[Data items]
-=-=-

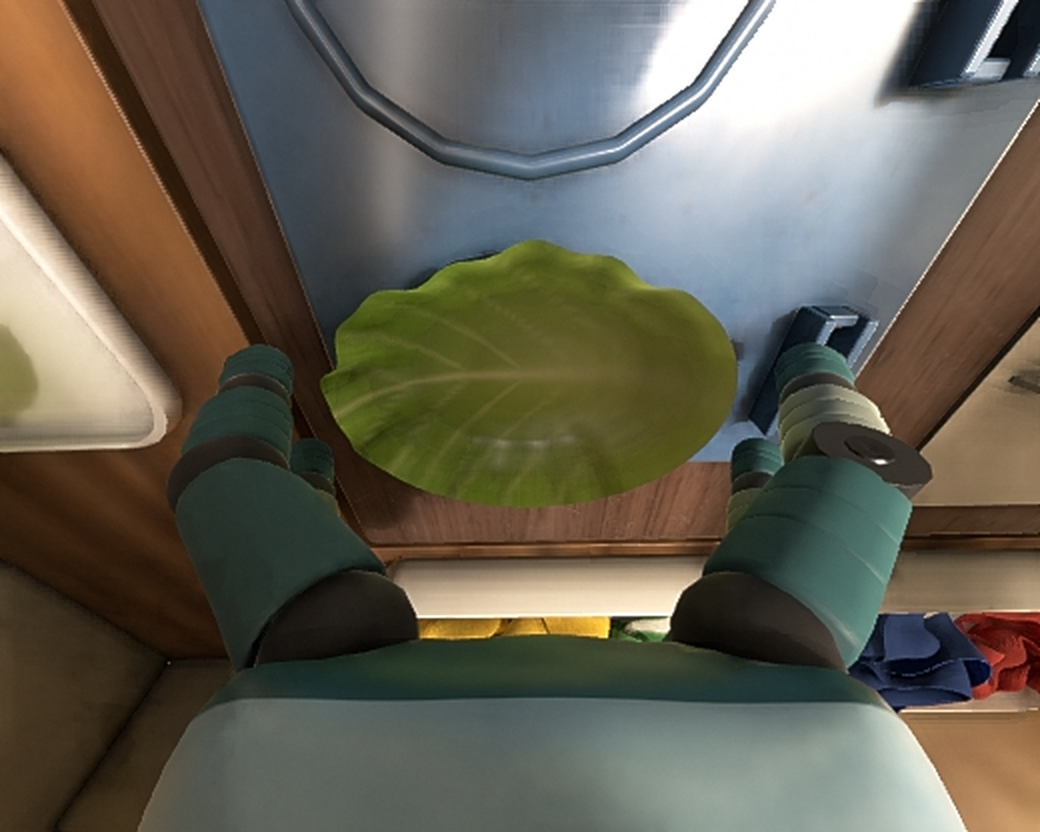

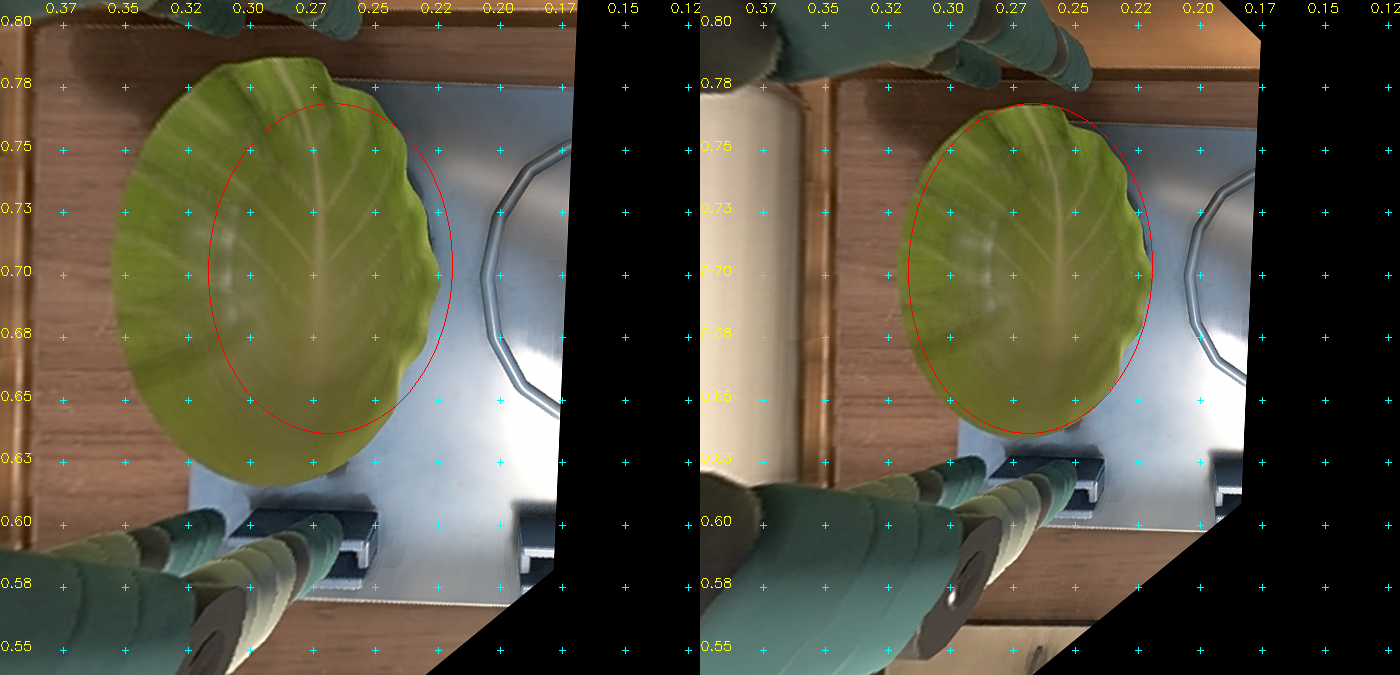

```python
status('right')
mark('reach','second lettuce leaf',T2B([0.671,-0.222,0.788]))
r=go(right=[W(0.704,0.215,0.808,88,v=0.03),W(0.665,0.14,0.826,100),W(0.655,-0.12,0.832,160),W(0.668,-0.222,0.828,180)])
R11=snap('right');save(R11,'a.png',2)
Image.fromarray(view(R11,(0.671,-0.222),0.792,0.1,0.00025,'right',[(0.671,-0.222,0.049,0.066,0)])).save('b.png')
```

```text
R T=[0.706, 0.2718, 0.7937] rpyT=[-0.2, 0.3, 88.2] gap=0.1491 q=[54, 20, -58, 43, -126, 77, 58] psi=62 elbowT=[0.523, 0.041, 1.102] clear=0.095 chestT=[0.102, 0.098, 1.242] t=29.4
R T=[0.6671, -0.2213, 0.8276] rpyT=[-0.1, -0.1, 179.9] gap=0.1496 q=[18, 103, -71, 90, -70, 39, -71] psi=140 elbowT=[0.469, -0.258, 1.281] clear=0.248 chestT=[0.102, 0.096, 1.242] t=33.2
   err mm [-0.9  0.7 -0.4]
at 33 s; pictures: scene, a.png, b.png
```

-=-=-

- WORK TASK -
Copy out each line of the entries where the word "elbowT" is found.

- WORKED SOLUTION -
R T=[0.706, 0.2718, 0.7937] rpyT=[-0.2, 0.3, 88.2] gap=0.1491 q=[54, 20, -58, 43, -126, 77, 58] psi=62 elbowT=[0.523, 0.041, 1.102] clear=0.095 chestT=[0.102, 0.098, 1.242] t=29.4
R T=[0.6671, -0.2213, 0.8276] rpyT=[-0.1, -0.1, 179.9] gap=0.1496 q=[18, 103, -71, 90, -70, 39, -71] psi=140 elbowT=[0.469, -0.258, 1.281] clear=0.248 chestT=[0.102, 0.096, 1.242] t=33.2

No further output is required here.